Unauthorized, personal and unbridled initiative, as well as lack of source material, compelled the high authorities to take specific decisions. A chancery procedure, flanked with an increasingly important bureaucracy and deliberative body, was instituted. (Scherrer-Schaub 2002, 314)

Thus, in the year 814, at the time when the Tibetan kingdom reached its greatest extent, king Thride Songtsen issued the following decree, having as its aim to create a bilingual lexicon based on discussions of etymology as developed by Indian linguistic theory and Buddhist commentaries:

(1)In the year of the horse the ruler (btsan po) Khri lde Sroṅ btsan was staying in the palace ’On caṅ do in sKyi. The old warlords of Higher and Lower Tibet, as well as the “robbers” (i.e., the Uighurs) were vanquished, and he received obeisance from Gar log through an envoy. The great ministers Źaṅ khri Zur ram Śag and Maṅ rje lHa lod, these and others brought tribute from the territories. Camels, horses and oxen in huge numbers were offered to the King, and each and every man was recompensed with gifts from the main (źaṅ) minister and downwards.
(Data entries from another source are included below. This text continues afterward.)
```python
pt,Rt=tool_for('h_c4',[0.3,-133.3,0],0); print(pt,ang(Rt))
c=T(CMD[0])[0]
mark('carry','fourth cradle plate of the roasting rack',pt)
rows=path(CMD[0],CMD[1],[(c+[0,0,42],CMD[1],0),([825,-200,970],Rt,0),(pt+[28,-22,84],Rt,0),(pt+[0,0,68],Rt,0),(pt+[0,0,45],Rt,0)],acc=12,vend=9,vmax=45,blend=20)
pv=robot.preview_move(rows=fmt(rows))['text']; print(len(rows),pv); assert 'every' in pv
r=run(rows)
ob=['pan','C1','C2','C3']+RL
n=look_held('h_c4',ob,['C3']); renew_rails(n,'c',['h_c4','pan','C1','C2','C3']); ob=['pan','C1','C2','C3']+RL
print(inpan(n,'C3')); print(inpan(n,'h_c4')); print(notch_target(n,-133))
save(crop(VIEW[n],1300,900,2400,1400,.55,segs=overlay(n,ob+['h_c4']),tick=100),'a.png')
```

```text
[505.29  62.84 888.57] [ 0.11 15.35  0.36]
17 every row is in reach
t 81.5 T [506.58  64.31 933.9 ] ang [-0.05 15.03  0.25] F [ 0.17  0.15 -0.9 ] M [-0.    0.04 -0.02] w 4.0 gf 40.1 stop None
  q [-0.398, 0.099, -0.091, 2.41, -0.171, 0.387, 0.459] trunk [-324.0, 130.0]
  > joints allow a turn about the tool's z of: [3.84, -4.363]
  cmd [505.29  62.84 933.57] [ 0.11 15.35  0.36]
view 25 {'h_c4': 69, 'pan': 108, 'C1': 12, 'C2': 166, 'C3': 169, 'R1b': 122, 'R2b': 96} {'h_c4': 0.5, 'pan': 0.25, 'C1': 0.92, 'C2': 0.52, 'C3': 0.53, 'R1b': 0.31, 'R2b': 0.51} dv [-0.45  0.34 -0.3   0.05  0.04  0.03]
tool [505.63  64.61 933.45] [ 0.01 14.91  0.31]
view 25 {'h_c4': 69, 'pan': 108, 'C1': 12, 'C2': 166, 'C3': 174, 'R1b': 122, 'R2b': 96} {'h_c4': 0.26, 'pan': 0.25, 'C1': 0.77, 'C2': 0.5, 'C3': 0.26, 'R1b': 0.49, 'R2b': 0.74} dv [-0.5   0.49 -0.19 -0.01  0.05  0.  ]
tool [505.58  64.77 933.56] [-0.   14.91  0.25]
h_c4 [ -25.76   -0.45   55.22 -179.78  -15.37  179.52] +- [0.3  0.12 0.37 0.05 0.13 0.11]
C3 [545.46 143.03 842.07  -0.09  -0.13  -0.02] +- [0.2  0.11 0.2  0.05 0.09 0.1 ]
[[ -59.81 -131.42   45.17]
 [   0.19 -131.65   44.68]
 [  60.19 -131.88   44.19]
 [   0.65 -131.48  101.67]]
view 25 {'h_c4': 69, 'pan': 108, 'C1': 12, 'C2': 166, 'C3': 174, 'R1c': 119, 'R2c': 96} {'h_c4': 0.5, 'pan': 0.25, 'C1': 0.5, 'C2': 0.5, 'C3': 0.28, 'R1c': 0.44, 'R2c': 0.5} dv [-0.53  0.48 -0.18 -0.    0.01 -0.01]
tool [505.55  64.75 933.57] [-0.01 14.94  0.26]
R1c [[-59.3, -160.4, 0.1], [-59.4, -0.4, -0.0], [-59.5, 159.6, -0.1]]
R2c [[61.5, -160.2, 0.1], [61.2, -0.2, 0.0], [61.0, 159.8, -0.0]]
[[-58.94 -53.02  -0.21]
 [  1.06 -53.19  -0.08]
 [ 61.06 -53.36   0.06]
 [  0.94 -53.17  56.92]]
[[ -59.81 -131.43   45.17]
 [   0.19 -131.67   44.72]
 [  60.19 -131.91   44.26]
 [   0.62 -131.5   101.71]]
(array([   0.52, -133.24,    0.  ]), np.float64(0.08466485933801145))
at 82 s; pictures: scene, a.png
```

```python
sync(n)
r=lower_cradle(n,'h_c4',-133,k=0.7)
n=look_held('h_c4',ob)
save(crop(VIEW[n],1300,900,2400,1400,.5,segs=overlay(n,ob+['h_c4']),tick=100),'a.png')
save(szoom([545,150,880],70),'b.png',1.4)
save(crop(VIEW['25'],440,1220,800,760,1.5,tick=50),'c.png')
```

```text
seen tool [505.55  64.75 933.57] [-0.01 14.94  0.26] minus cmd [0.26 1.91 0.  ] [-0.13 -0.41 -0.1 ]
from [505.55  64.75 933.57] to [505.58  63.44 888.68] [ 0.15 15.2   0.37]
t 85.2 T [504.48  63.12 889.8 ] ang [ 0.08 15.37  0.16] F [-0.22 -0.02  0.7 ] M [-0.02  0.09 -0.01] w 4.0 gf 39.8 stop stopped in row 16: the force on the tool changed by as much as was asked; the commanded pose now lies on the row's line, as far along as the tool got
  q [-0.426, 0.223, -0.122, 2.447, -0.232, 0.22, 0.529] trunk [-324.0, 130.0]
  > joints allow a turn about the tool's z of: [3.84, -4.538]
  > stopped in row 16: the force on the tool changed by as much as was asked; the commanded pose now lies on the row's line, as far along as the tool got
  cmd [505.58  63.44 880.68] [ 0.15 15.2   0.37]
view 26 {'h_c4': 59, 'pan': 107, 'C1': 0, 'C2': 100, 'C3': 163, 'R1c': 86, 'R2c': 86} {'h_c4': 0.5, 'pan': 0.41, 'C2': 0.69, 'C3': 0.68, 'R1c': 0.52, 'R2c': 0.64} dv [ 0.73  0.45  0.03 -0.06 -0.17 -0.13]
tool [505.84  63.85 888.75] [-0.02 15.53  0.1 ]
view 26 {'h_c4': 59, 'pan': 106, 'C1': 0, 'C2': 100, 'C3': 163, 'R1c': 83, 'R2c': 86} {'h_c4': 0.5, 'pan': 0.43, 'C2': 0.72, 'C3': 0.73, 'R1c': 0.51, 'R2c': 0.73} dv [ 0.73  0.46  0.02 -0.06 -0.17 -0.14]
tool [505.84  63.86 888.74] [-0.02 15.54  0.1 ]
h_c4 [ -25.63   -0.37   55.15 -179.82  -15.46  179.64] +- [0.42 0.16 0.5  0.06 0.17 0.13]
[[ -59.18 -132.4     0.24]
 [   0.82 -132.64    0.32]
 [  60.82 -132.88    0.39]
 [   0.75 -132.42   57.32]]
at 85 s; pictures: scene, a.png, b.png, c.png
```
(2)The King requested the preceptors from the west (i.e., Indian) Ācārya Jinamitra, Surendrabodhi, Śīlendrabodhi, Dānaśīla, Bodhimitra, and the Tibetan preceptors Ratnarakṣita, Dharmatāśīla, as well as the learned translators Jñānasena, Jayarakṣita, Mañjuśrīvarman, Ratnendraśīla and others to translate from Indic languages into Tibetan the terminologies of the Great and the Small Vehicles (two “ways” of Buddhism), to define the terms and make a written word list.

(3)The decree was issued that “One shall never deviate from this list and make it suitable for everybody to learn.”

(4)Earlier, in the time of Father [king Khri sroṅ lde btsan] of the Divine Son [namely, the present monarch, Khri lde sroṅ btsan], Ācārya Bodhisattva, Ye śes dBaṅ po, Źaṅ rgyal ñen Ña bzaṅ, Blon khri gźer Saṅ śi, the translator Jñānadevakoṣa, lCe khyi ’Brug, and the brāhmaṇa Ananta and others, since the Dharma-language was not known in Tibet, coined many terms; some of these were not in accordance with the Dharma-texts and the principles of grammatical theory (vyākaraṇa), and for this reason [it is now prescribed that] the improper [terms] not [well] formed were to be revised.

(5)So analyzing which were deemed the most important terms of the [Dharma-] language, they augmented [the Tibetan vocabulary] and brought the terms into agreement with how they occur in the texts of the Great and the Small Vehicle, how they are explained by the masters of old like Nāgārjuna and Vasubandhu, and how they accord with the principles in the works on grammatical theory. As for the difficult cases, they analyzed the words into their individual parts, provided reasoned explanations, and finally wrote [the results of their efforts] down as an authoritative document.

(6)On the one hand, simple words that need no explanation and that are appropriate to be translated literally (sgra bzhin du) have been fixed taking the literal expression as the main criterion.

(7)Whereas on the other hand, [in the case of] certain words, which are most appropriately fixed in accordance with the meaning, the [equivalent] term has been fixed taking the meaning as the main criterion.

(8)Then, the great scholar dPal gyi Yon tan, the great scholar Tiṅ ṅe ’dzin and all the others assembled before His Majesty, and after they had respectfully addressed the assembly of Lords and Ministers, they codified the methods of translating the Dharma, as well as the fixed terms in the Tibetan language in reference to the Indian language. Then the following decree was pronounced:

(9)“Regarding the way of translating the True Dharma, do not contradict the meaning, and adhere to good Tibetan usage.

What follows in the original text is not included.